Cardiovascular Flashcards
What proportion of children have an innocent murmur detected?
50%
What are the characteristics of an innocent murmur?
- Normal heart sounds
- Early/ES – NEVER just diastole
- Varies with position and respiration
- No clicks or thrill
What clinical aspects of a murmur should prompt cardiology review?
- Child under 1y
- Additional AbN findings
- Loud murmur
- Murmur is diastolic or continuous
- No variation with respiration
What are common causes of generalised oedema in children?
- Renal disease
- Liver disease
- Allergy
- Cardiac disease
- Protein-losing enteropathy
What’s the first distinguishing feature for the different causes of generalised oedema?
Circulatory overload
Which causes of generalised oedema have a circulatory overload?

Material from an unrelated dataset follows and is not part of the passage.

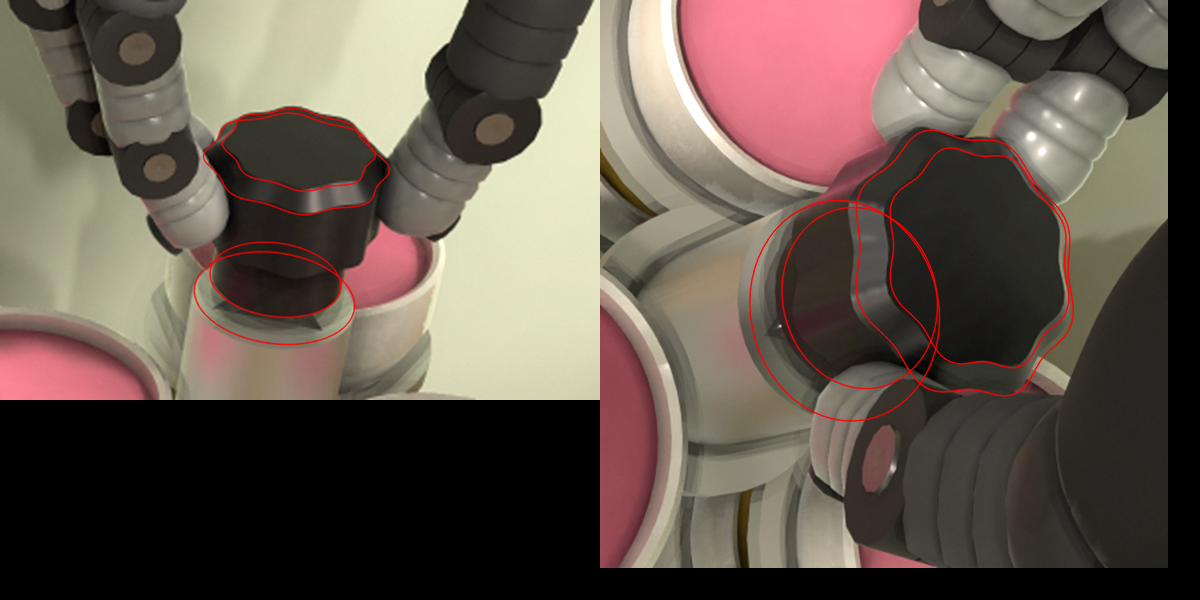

- Acute GN/nephritic syndrome
- Cardiac disease
What test will distinguish the circulatory overload causes of generalised oedema?
Urinalysis (proteinuria, haematuria)
Which causes of generalised oedema don’t have a circulatory overload?
- Nephrotic syndrome
- Chronic liver disease
- Protein losing enteropathy
What type of vasculitis is HSP?
Small vessel
What is the classic triad of HSP?
- Non-blanching purpura on buttocks and extensor surface of LLs
- Arthropathy
- Abdo pain
What Ix will you do in suspected HSP?
- Tests to exclude coagulopathy and sepsis
- Urinalysis for haematuria
- UEC
Why does suspected HSP require escalation to a consultant or registrar?
They have a purpuric rash
What would be cause for admission with HSP?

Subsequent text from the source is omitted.